Last week it was reported that many schools are folding under the weight of Covid-19 and are on the chopping block, with promoters seeking to shed themselves of them.
You have to feel for the owners who for many, through no
fault of their own, are in this distressed situation.
On a more global level the collapse of these schools will
have far reaching consequences on the sector, which is driven mainly by the
private schools.
There was a time when public schools and those set up by
religious groups dominated the sector. But underinvestment in the 1970s and
1980s, population growth and this government’s commitment to Universal Primary
Education (UPE) meant the demand for education, of whatever sort burst through
the roof.
The private sector jumped at the opportunity. As a result,
there has been a boom in the education sector in the last few years. One
businessman with interests in real estate and finance when he made an entrance
into the school business, said it was the easiest money to make.
"Covid-19 and the measures government took to contain it brought the gravy train to a screeching halt. And as it is with any crisis, you will know who was swimming naked when the tide goes out...
Not to kick a man when he is down, but for all of us the old
saying that, make hay while the sun shines has never been truer.
A cursory analysis of the most distressed schools shows
three rough patterns.
The worst hit are the new schools who had just begun, had
not broken even and were in “the valley of death” -- that stage in any business’ development
before the business model has been proven.
The second group are those who while they have been around
for a bit still have massive fixed costs, especially rent, which they still
owed while the schools were shut down and not earning any income.
The third group and probably the most tragic, to my mind, are
those whose schools were established, had even invested in their own premises,
had not quite created a brand but worse still they had no buffer fund to tide
them over the hard times.
This last case the proprietors were content to eat all
surpluses, the schools were indebted up to the eyeballs and when the first bump
in the road came they collapsed like a pack of cards.
Not to oversimplify the issue, but many distressed schools
find themselves facing a variation of one of these themes.
Moral hazard – reckless behavior by borrowers knowing they
will be saved from themselves, aside, the government needs to look into how they
bailout the education sector.
Already of course, the market, which waits for no man, has
jumped into the fray, with distressed owners putting their enterprises up for
sale.
The challenge with the market is that while it is the most
effective creator of wealth the world has known, it is the worst distributor of
that same wealth. It tends to give more to those who have and take away even
the little that the poor have. The challenge of leaving the education sector’s current
woes to be resolved by the market is that one, this may very well lead to
concentration of the sector in the hands of a few people, who have the funds to
buy all these distressed assets. We shouldn’t begrudge people their hard work,
but one effect of such a scenario is that they will be able to charge as much
as they want for lack of competition.
Which might not be the worst thing though.

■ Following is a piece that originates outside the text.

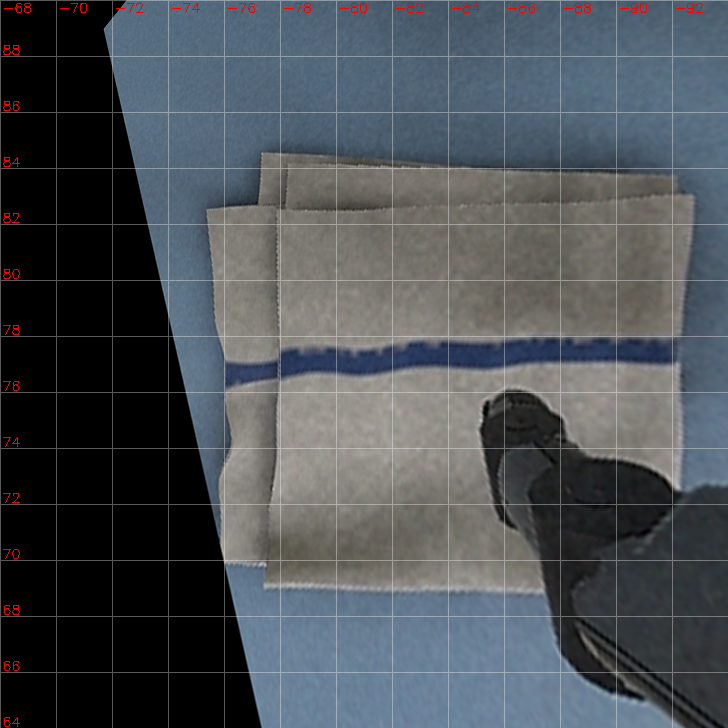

"The worst thing is if the school owners find no buyers, which may affect thousands of learners, who may not be easily absorbed in the existing schools. It was reported last year that in Kenya some school owners had turned the premises into poultry farms and the returns were such that they were not contemplating a return to the education sector.
Education is not a service a country can do without. It is
an essential service that can very well determine the fate of a nation. As it
is, experts are already warning that the makings of greater economic inequality
are being sown between those students who have continued learning online and
those who cannot for whatever reason, but mostly because their parents are
already poor.
The nature of the interventions will of course determine
whether the education sector comes out the other side with the minimum of pain
or distorts it even further. Any bailout must be to the most deserving school,
with the main parameter being schools which have the most impact on the most
vulnerable communities.
The nature of bailout can range from taking over the schools
altogether, restructuring their debt or even providing a grant.
The point is these are not shops or other private
enterprises we can abandon to the vagaries of the market. Something systematic
and effective needs to be done. Sooner than later.